Pertimbangan Majelis cenderung memberi perlindungan yang aman dan pasti terhadap hak asuh, pemeliharaan, pengawasan terhadap si anak. Selain itu, Marshanda saat itu diduga mengidap gangguan kejiwaan bipolar disorder tipe II. Karenanya, bila diserahkan ke Marshanda sebagai ibu kurang menjamin hak asuh pengawasan dan kesejahteraan si anak. Namun demikian, kuasa hak asuh anak tersebut tak menghilangkan hak Marshanda sebagai ibunya untuk memelihara dan mendidiknya sebagaimana diamanatkan Pasal 45 ayat (1) UU 1/1974.

Selanjutnya, anak pun memiliki hak mendapat pengasuhan hingga proses tumbuh kembang dari kedua orang tuanya yang telah bercerai. Pasal 14 ayat (2) UU No.25 Tahun 2014 tentang Perubahan atas UU No.23 Tahun 2002 tentang Perlindungan Anak menyebutkan, “Dalam hal terjadi pemisahan sebagaimana dimaksud pada ayat (1), Anak tetap berhak: a. bertemu langsung dan berhubungan pribadi secara tetap dengan kedua Orang Tuanya; b. mendapatkan pengasuhan, pemeliharaan, pendidikan dan perlindungan untuk proses tumbuh kembang dari kedua Orang Tuanya sesuai dengan kemampuan, bakat, dan minatnya; c. memperoleh pembiayaan hidup dari kedua Orang Tuanya; dan d. memperoleh Hak Anak lainnya”.

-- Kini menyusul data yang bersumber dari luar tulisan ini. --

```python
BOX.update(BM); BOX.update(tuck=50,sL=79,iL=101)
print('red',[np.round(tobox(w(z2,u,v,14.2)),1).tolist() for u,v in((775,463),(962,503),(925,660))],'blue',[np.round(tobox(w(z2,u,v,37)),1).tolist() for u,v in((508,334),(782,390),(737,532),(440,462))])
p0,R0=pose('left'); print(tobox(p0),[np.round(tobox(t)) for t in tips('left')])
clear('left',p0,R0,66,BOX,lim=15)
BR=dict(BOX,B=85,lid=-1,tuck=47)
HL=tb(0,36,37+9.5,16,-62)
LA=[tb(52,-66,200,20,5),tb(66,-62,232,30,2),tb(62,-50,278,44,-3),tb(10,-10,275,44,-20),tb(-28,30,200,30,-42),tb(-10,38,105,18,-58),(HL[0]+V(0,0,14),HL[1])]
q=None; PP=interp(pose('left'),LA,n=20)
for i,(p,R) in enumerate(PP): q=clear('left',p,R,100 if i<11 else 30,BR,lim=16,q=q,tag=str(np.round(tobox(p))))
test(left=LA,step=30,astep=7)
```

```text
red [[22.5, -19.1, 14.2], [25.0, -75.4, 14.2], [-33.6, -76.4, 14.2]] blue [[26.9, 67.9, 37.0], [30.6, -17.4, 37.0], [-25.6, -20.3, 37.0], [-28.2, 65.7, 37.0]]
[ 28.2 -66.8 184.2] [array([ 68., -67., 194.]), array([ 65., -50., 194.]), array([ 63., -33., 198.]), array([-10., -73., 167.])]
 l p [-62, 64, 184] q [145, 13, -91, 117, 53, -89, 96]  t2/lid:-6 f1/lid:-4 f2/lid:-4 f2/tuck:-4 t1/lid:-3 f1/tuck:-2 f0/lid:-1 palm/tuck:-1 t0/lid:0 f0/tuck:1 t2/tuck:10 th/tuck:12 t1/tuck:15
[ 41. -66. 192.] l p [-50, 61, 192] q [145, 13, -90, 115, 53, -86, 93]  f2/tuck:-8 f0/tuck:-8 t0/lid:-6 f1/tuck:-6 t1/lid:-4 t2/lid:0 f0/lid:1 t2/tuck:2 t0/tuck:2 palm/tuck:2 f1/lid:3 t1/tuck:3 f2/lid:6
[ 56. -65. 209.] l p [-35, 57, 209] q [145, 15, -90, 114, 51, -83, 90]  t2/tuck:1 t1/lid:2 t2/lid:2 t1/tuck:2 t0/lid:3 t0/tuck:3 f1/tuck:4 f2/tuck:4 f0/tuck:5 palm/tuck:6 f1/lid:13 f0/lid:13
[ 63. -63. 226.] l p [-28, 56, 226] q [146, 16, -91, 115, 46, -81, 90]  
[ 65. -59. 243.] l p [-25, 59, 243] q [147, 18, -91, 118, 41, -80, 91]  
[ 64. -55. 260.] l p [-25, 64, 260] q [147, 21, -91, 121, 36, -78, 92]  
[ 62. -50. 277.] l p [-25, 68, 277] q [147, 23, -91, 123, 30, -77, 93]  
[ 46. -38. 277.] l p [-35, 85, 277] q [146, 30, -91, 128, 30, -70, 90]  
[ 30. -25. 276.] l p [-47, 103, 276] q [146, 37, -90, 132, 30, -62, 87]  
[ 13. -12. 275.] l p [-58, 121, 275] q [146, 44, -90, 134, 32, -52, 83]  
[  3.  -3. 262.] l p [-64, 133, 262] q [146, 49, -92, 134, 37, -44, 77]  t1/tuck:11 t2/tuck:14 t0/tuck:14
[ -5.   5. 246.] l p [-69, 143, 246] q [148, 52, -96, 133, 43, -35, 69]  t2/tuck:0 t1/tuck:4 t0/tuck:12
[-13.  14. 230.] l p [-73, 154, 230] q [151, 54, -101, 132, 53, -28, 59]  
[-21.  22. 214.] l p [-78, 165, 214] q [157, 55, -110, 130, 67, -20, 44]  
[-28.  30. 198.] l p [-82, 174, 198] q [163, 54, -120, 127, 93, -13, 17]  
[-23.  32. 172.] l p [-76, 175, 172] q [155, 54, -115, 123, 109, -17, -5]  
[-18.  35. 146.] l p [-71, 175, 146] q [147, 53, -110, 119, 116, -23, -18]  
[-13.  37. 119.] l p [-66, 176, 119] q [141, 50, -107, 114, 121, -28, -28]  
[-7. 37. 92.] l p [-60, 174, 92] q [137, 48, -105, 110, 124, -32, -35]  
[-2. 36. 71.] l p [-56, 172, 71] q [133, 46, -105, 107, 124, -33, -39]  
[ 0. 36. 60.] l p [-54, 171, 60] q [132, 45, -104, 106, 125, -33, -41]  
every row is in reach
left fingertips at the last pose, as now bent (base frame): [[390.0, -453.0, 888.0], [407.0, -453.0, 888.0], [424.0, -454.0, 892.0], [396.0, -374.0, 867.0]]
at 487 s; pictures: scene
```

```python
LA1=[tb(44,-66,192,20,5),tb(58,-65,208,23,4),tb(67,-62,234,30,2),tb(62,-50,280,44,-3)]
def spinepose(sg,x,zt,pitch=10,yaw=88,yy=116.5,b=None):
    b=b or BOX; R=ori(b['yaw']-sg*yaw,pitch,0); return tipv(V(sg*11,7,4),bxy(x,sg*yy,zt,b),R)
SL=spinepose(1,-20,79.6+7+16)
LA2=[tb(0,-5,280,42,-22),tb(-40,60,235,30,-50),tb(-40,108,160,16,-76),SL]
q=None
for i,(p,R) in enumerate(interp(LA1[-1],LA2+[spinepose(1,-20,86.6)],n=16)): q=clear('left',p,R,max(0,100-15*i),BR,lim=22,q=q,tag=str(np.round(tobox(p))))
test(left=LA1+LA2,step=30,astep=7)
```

Norma ini diperkuat SEMA No.1 Tahun 2017, dalam rumusan kamar agama poin 4 yang menyebutkan“Dalam amar penetapan hak asuh anak (hadlanah) harus mencantumkan kewajiban pemegang hak hadlanah memberi akses kepada orang tua yang tidak memegang hak hadlanah untuk bertemu dengan anaknya. Dalam pertimbangan hukum, majelis hakim harus pula mempertimbangkan bahwa tidak memberi akses kepada orang tua yang tidak memegang hak hadlanah dapat dijadikan alasan untuk mengajukan gugatan pencabutan hak hadlanah”.